Anyone who is planning for retirement is confronted by two important considerations: How can I guarantee income for as long as I live, and how can I afford quality health care for the rest of my life? This column will focus on the second issue: health care costs in retirement.
The implementation of the Patient Protection and Affordable Care Act (PPACA) has made planning for health care costs more difficult. PPACA isn’t a cure for runaway costs, nor will it ever insure everyone who is uninsured. That was never its purpose.
This Act is nothing new; it requires cost shifting to succeed. We are shifting health care costs from one group of people to another. Young people will pay more so old people can afford coverage. But that information suffers without a clear definition of who is old. Old is people ages 50 to 64. Why is that important? There are three main reasons:
- Cost shifting: Massive cost shifting is beginning to impact people on Medicare and Medicare Advantage plans. Retirees were promised that PPACA wouldn’t touch Medicare; but that isn’t true. Medicare reimbursements have been reduced dramatically. Medicare Supplement premiums will increase, because they will have to pay more. Medicare Advantage will be decimated. Plans with no premiums will need to add premiums, co-pays will increase dramatically, and stop loss maximums will soar.

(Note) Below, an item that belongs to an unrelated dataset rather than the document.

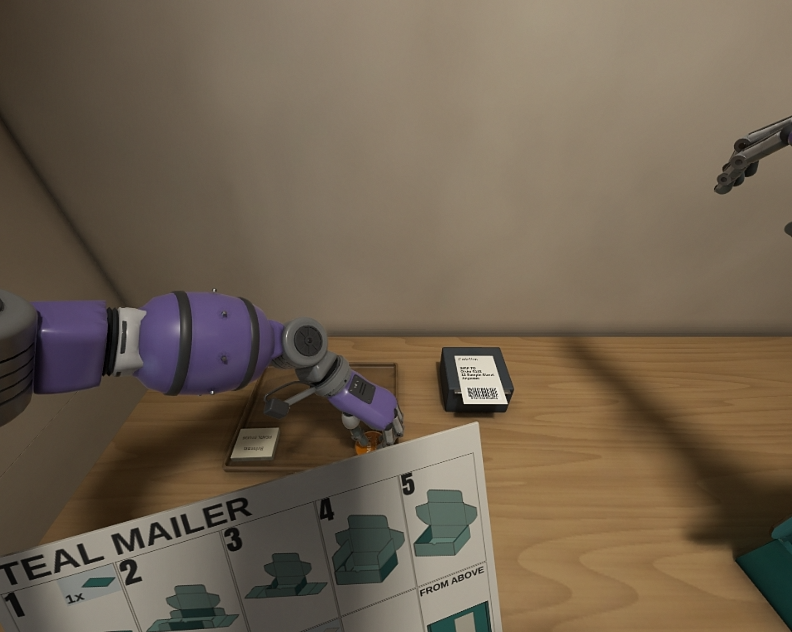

That means more out-of-pocket costs for retirees. Most retirees will face a lower standard of living unless they can find additional money to fund health care costs.
- Fewer doctors: Doctors are leaving the Medicare system in droves. Many no longer accept Medicare, leaving retirees with fewer choices. Most retirees’ quality of life will decline if they cannot afford to get access to the health care provider they prefer.
- Higher premiums: Premiums will be an especially difficult challenge. Here are two examples. What would the cost consideration be for a couple who want to retire at age 60? What would their premiums and out-of-pocket costs be from age 60 until age 65, when they would be eligible for Medicare? If our clients pay low premiums, then they have enormous deductibles. If they pay high premiums, then the deductibles are lower. Either way, costs can range from $10,000 to $30,000 per year for that couple until age 65. Thus, retiring at age 60 would require between $50,000 and $150,000 for just those five extra years. For retirees over 65, it gets better, but not by much. And with the cost shifting impacting Medicare recipients, it will be even more difficult to plan for those health care costs.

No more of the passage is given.